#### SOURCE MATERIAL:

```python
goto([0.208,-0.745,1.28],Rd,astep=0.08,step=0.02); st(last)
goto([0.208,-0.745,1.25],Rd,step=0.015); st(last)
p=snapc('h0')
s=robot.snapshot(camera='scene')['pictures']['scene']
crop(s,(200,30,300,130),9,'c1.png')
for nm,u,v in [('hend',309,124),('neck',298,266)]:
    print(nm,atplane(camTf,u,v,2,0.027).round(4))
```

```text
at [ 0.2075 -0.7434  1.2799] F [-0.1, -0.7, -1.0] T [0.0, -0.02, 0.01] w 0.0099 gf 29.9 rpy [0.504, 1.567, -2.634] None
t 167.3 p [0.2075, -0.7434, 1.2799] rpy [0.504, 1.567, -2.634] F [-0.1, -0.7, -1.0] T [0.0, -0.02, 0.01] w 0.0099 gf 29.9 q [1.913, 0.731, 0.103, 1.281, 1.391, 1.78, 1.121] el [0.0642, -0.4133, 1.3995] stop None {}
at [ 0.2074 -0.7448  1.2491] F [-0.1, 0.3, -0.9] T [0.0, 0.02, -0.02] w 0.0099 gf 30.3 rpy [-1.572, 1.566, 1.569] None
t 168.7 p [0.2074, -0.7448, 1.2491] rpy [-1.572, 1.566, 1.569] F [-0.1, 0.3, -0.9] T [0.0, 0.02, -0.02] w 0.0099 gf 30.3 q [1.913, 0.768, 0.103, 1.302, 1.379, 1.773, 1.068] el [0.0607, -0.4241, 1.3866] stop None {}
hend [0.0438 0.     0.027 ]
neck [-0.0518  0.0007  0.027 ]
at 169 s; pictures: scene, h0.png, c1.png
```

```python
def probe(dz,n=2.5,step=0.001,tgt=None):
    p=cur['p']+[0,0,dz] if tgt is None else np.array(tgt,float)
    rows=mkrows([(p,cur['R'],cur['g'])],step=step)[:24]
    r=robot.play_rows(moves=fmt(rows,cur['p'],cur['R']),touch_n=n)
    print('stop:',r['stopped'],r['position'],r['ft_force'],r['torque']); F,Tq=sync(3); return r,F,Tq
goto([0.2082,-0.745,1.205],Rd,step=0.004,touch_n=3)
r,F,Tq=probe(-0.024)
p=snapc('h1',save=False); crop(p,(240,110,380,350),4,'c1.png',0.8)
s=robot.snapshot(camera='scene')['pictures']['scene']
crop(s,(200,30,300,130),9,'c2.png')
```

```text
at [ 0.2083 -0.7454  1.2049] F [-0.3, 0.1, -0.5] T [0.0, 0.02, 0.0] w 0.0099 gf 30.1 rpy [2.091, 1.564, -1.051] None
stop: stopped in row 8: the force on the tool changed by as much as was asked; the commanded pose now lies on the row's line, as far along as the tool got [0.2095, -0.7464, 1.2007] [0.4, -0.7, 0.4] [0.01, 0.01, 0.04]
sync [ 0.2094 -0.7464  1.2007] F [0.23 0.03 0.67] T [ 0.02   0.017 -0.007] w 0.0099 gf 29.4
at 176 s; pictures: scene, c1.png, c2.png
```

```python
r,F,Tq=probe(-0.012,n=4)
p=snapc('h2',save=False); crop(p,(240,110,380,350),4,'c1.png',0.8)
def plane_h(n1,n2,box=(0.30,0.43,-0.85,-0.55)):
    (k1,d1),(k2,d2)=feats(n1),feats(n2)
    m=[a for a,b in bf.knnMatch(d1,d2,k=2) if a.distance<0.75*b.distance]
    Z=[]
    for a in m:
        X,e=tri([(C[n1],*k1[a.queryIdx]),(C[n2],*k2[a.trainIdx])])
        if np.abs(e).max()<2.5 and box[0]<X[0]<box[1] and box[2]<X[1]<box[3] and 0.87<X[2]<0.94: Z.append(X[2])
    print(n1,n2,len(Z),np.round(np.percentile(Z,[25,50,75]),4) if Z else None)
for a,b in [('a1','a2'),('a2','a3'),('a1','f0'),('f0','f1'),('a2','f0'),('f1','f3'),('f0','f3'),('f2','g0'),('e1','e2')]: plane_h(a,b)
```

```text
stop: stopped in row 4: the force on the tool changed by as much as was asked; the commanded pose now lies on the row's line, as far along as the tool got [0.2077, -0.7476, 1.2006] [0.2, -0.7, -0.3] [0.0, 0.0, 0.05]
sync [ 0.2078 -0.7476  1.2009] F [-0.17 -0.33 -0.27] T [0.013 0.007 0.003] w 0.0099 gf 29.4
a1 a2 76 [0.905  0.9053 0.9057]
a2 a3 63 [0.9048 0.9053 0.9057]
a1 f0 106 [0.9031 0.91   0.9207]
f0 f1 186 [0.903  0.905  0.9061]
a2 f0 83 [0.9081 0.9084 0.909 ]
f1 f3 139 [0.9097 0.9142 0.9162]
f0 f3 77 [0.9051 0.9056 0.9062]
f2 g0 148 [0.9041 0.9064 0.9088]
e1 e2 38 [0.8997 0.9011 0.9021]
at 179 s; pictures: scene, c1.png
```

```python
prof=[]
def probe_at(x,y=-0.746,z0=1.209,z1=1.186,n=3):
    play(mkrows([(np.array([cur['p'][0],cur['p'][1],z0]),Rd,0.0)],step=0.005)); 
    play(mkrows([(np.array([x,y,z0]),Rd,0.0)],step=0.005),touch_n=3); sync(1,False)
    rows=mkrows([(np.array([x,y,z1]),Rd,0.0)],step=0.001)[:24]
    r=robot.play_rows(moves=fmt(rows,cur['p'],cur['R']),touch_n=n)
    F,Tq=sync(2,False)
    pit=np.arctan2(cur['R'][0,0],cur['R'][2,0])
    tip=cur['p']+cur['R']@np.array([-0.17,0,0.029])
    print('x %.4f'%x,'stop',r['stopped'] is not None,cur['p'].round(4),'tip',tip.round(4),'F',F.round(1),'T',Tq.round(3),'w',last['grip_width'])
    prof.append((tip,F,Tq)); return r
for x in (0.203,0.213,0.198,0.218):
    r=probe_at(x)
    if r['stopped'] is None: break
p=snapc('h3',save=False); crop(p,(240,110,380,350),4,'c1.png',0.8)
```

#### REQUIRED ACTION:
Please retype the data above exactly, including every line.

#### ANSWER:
```python
goto([0.208,-0.745,1.28],Rd,astep=0.08,step=0.02); st(last)
goto([0.208,-0.745,1.25],Rd,step=0.015); st(last)
p=snapc('h0')
s=robot.snapshot(camera='scene')['pictures']['scene']
crop(s,(200,30,300,130),9,'c1.png')
for nm,u,v in [('hend',309,124),('neck',298,266)]:
    print(nm,atplane(camTf,u,v,2,0.027).round(4))
```

```text
at [ 0.2075 -0.7434  1.2799] F [-0.1, -0.7, -1.0] T [0.0, -0.02, 0.01] w 0.0099 gf 29.9 rpy [0.504, 1.567, -2.634] None
t 167.3 p [0.2075, -0.7434, 1.2799] rpy [0.504, 1.567, -2.634] F [-0.1, -0.7, -1.0] T [0.0, -0.02, 0.01] w 0.0099 gf 29.9 q [1.913, 0.731, 0.103, 1.281, 1.391, 1.78, 1.121] el [0.0642, -0.4133, 1.3995] stop None {}
at [ 0.2074 -0.7448  1.2491] F [-0.1, 0.3, -0.9] T [0.0, 0.02, -0.02] w 0.0099 gf 30.3 rpy [-1.572, 1.566, 1.569] None
t 168.7 p [0.2074, -0.7448, 1.2491] rpy [-1.572, 1.566, 1.569] F [-0.1, 0.3, -0.9] T [0.0, 0.02, -0.02] w 0.0099 gf 30.3 q [1.913, 0.768, 0.103, 1.302, 1.379, 1.773, 1.068] el [0.0607, -0.4241, 1.3866] stop None {}
hend [0.0438 0.     0.027 ]
neck [-0.0518  0.0007  0.027 ]
at 169 s; pictures: scene, h0.png, c1.png
```

```python
def probe(dz,n=2.5,step=0.001,tgt=None):
    p=cur['p']+[0,0,dz] if tgt is None else np.array(tgt,float)
    rows=mkrows([(p,cur['R'],cur['g'])],step=step)[:24]
    r=robot.play_rows(moves=fmt(rows,cur['p'],cur['R']),touch_n=n)
    print('stop:',r['stopped'],r['position'],r['ft_force'],r['torque']); F,Tq=sync(3); return r,F,Tq
goto([0.2082,-0.745,1.205],Rd,step=0.004,touch_n=3)
r,F,Tq=probe(-0.024)
p=snapc('h1',save=False); crop(p,(240,110,380,350),4,'c1.png',0.8)
s=robot.snapshot(camera='scene')['pictures']['scene']
crop(s,(200,30,300,130),9,'c2.png')
```

```text
at [ 0.2083 -0.7454  1.2049] F [-0.3, 0.1, -0.5] T [0.0, 0.02, 0.0] w 0.0099 gf 30.1 rpy [2.091, 1.564, -1.051] None
stop: stopped in row 8: the force on the tool changed by as much as was asked; the commanded pose now lies on the row's line, as far along as the tool got [0.2095, -0.7464, 1.2007] [0.4, -0.7, 0.4] [0.01, 0.01, 0.04]
sync [ 0.2094 -0.7464  1.2007] F [0.23 0.03 0.67] T [ 0.02   0.017 -0.007] w 0.0099 gf 29.4
at 176 s; pictures: scene, c1.png, c2.png
```

```python
r,F,Tq=probe(-0.012,n=4)
p=snapc('h2',save=False); crop(p,(240,110,380,350),4,'c1.png',0.8)
def plane_h(n1,n2,box=(0.30,0.43,-0.85,-0.55)):
    (k1,d1),(k2,d2)=feats(n1),feats(n2)
    m=[a for a,b in bf.knnMatch(d1,d2,k=2) if a.distance<0.75*b.distance]
    Z=[]
    for a in m:
        X,e=tri([(C[n1],*k1[a.queryIdx]),(C[n2],*k2[a.trainIdx])])
        if np.abs(e).max()<2.5 and box[0]<X[0]<box[1] and box[2]<X[1]<box[3] and 0.87<X[2]<0.94: Z.append(X[2])
    print(n1,n2,len(Z),np.round(np.percentile(Z,[25,50,75]),4) if Z else None)
for a,b in [('a1','a2'),('a2','a3'),('a1','f0'),('f0','f1'),('a2','f0'),('f1','f3'),('f0','f3'),('f2','g0'),('e1','e2')]: plane_h(a,b)
```

```text
stop: stopped in row 4: the force on the tool changed by as much as was asked; the commanded pose now lies on the row's line, as far along as the tool got [0.2077, -0.7476, 1.2006] [0.2, -0.7, -0.3] [0.0, 0.0, 0.05]
sync [ 0.2078 -0.7476  1.2009] F [-0.17 -0.33 -0.27] T [0.013 0.007 0.003] w 0.0099 gf 29.4
a1 a2 76 [0.905  0.9053 0.9057]
a2 a3 63 [0.9048 0.9053 0.9057]
a1 f0 106 [0.9031 0.91   0.9207]
f0 f1 186 [0.903  0.905  0.9061]
a2 f0 83 [0.9081 0.9084 0.909 ]
f1 f3 139 [0.9097 0.9142 0.9162]
f0 f3 77 [0.9051 0.9056 0.9062]
f2 g0 148 [0.9041 0.9064 0.9088]
e1 e2 38 [0.8997 0.9011 0.9021]
at 179 s; pictures: scene, c1.png
```

```python
prof=[]
def probe_at(x,y=-0.746,z0=1.209,z1=1.186,n=3):
    play(mkrows([(np.array([cur['p'][0],cur['p'][1],z0]),Rd,0.0)],step=0.005)); 
    play(mkrows([(np.array([x,y,z0]),Rd,0.0)],step=0.005),touch_n=3); sync(1,False)
    rows=mkrows([(np.array([x,y,z1]),Rd,0.0)],step=0.001)[:24]
    r=robot.play_rows(moves=fmt(rows,cur['p'],cur['R']),touch_n=n)
    F,Tq=sync(2,False)
    pit=np.arctan2(cur['R'][0,0],cur['R'][2,0])
    tip=cur['p']+cur['R']@np.array([-0.17,0,0.029])
    print('x %.4f'%x,'stop',r['stopped'] is not None,cur['p'].round(4),'tip',tip.round(4),'F',F.round(1),'T',Tq.round(3),'w',last['grip_width'])
    prof.append((tip,F,Tq)); return r
for x in (0.203,0.213,0.198,0.218):
    r=probe_at(x)
    if r['stopped'] is None: break
p=snapc('h3',save=False); crop(p,(240,110,380,350),4,'c1.png',0.8)
```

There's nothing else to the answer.